Puesto que Jesús ha sido enviado a anunciar el Evangelio a los pobres, a liberar a los cautivos, y a levantar a los oprimidos (Lc 4,18-20), sus discípulos deben preocuparse de continuar esta obra de liberación. Así, su Iglesia prepara la venida definitiva del Reino de Cristo, en el que Él mismo, una vez sometidas todas las cosas a sí, se someterá a su Padre, para que Dios sea todo en todos (1Cor 15,28). Para alcanzar ese final, la Iglesia ya ahora se encuentra insertada en el mundo por sus miembros. No les manda dejar este mundo; por medio de ellos trabaja para que el espíritu del Evangelio pueda penetrar en todas las estructuras familiares, sociales y políticas. Así Cristo, presente en los asuntos de este mundo, difunde en ellos la gracia de su salvación: El que descendió a las regiones inferiores de la tierra y fue elevado por encima de todos los cielos, ahora Él llena todas las cosas (Ef 4,9-10).

b) Todo esto no puede ser realizado sin esfuerzo ni dolor (Mt 5,11; Jn 15,20; 16,33; Col 1,24). El pecado, que entró en este mundo ya desde el comienzo (Rm 5,12), continúa produciendo en el mundo malos frutos. El Reino de Dios, aunque ya ha comenzado, aún no se ha manifestado plenamente; pero progresa paulatinamente entre dolores como de parto (Mt 24,8; Jn 16,21-22). La creatura misma, aún sometida por la vanidad, espera la liberación de la servidumbre de la corrupción (Rm 8,19-21). Pero Cristo triunfó sobre el pecado por su muerte y resurrección, venció al Príncipe de este mundo (Jn 12,31; 16,11.33). Los cristianos, por tanto, siguiendo su ejemplo y sostenidos por su gracia, deben luchar y sufrir, si fuera necesario, hasta el martirio y la muerte (Mt 24,9-13 y par.; Jn 16,2; Ap 6,9-11), para que el bien triunfe sobre el mal hasta que lleguen los cielos nuevos y la tierra nueva en los que habitará la justicia (2Pe 3,13).

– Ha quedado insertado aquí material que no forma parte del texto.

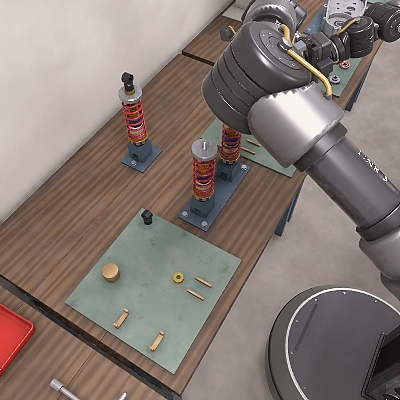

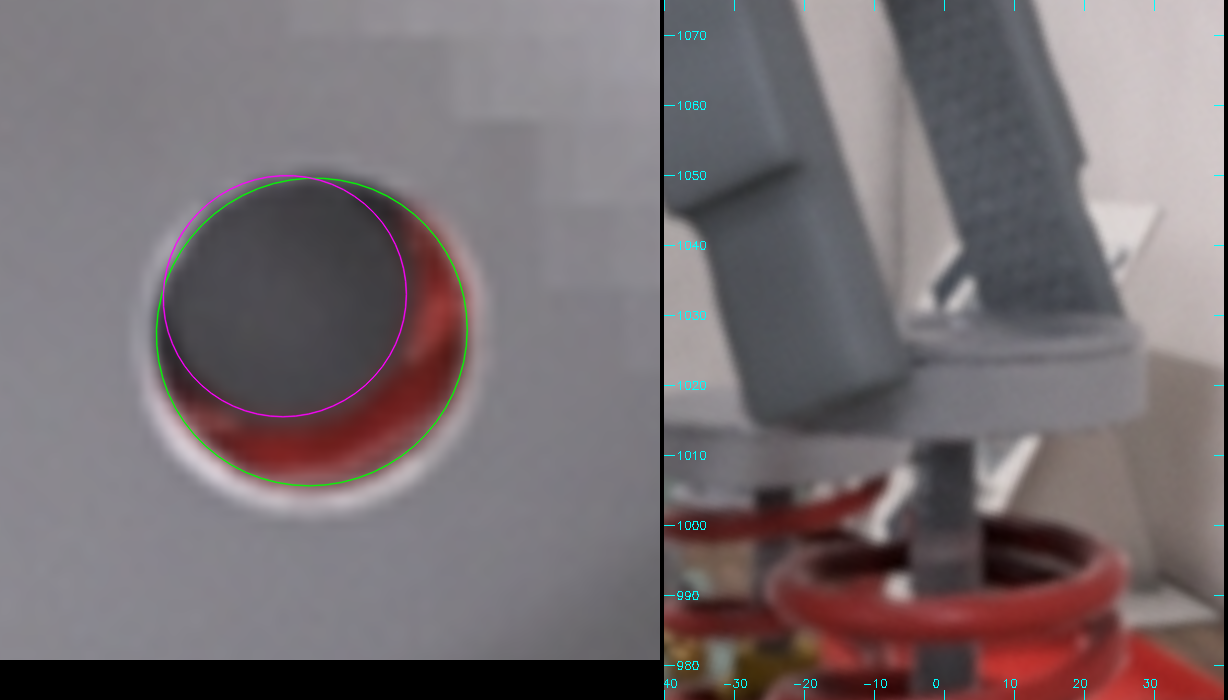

Entonces será reconocido, amado, adorado y recibirá el servicio de todos los hombres, convertidos en Hijos adoptivos suyos (Ef 1,5). Así se completará su obra de salvación en la eternidad bienaventurada, que Él con su misericordia, fidelidad y paciencia inagotable (Rm 2,4-5; 3,25-26; 9,22) continúa desde la primera llamada, de la que la humanidad se apartó, hasta el día en que todos, gozando de una felicidad sin fin, le aclamarán: Al que está sentado en el trono y al Cordero, la bendición, el honor, la gloria y la alabanza y el poder por los siglos de los siglos (Ap 5,13).